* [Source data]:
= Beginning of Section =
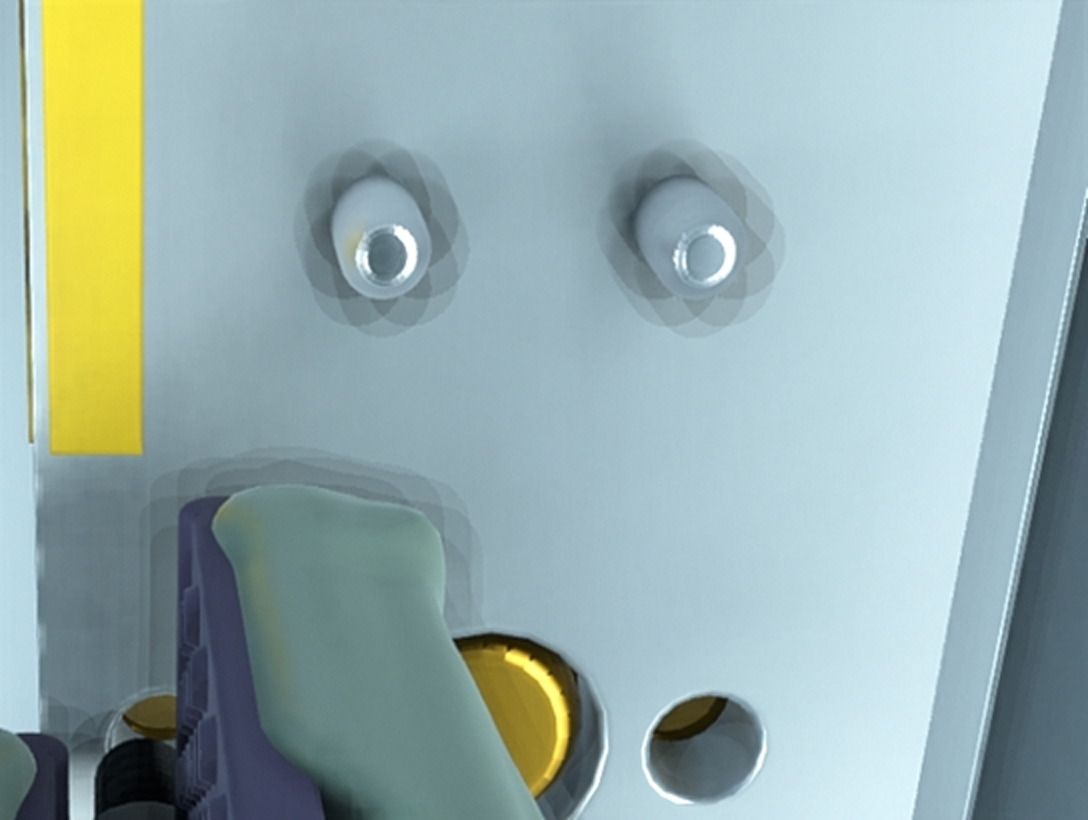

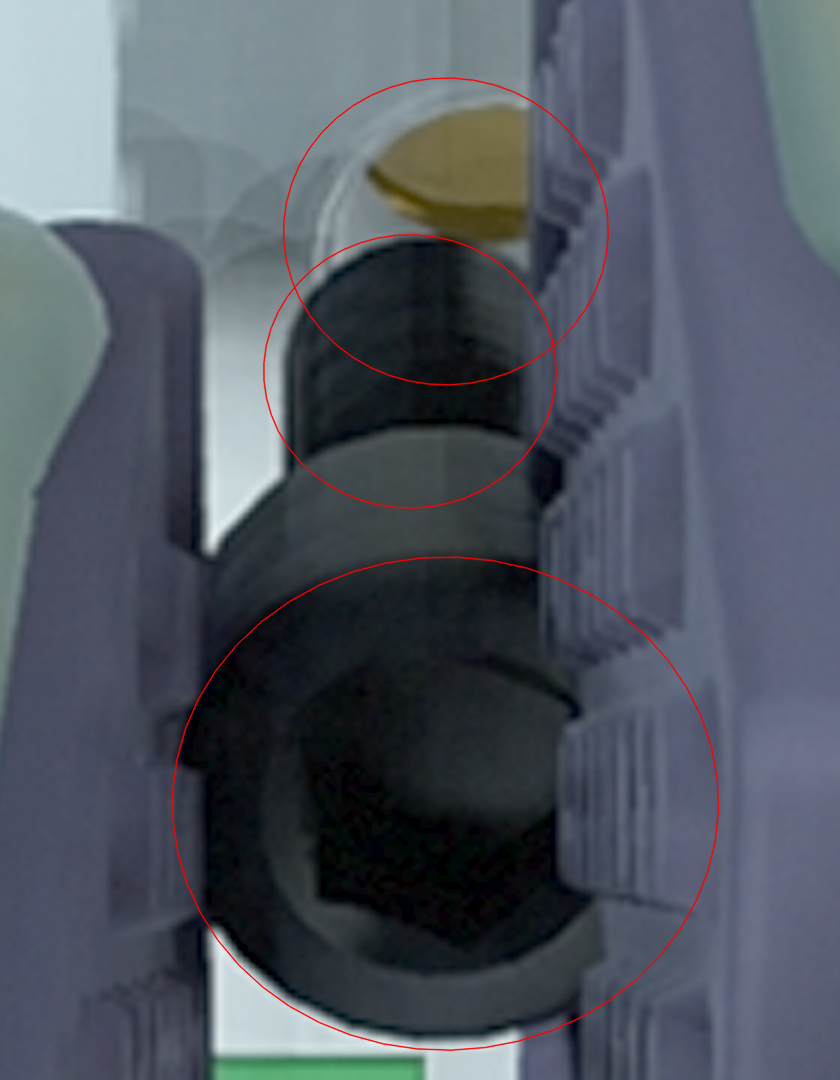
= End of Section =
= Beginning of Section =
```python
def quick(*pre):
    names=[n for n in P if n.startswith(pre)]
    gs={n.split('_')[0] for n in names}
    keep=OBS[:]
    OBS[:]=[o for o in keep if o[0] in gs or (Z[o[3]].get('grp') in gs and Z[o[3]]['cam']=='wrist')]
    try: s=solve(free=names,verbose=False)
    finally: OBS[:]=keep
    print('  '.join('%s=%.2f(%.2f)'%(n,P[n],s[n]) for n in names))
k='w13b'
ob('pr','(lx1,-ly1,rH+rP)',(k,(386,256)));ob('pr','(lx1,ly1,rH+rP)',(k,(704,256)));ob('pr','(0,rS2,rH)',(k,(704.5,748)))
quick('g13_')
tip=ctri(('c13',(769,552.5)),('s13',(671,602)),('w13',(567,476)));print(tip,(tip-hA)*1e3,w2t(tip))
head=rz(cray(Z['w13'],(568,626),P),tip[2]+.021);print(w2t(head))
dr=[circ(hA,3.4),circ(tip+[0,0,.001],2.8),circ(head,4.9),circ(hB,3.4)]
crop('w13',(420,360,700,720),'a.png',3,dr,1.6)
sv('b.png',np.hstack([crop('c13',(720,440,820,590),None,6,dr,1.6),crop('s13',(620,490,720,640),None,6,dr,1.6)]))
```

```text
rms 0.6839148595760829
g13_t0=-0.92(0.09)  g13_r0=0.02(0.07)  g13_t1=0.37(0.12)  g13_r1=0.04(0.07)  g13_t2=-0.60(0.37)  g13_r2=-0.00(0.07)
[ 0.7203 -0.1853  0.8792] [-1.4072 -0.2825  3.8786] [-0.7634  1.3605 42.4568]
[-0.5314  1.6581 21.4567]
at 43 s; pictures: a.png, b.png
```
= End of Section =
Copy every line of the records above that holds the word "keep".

    keep=OBS[:]
    OBS[:]=[o for o in keep if o[0] in gs or (Z[o[3]].get('grp') in gs and Z[o[3]]['cam']=='wrist')]
    finally: OBS[:]=keep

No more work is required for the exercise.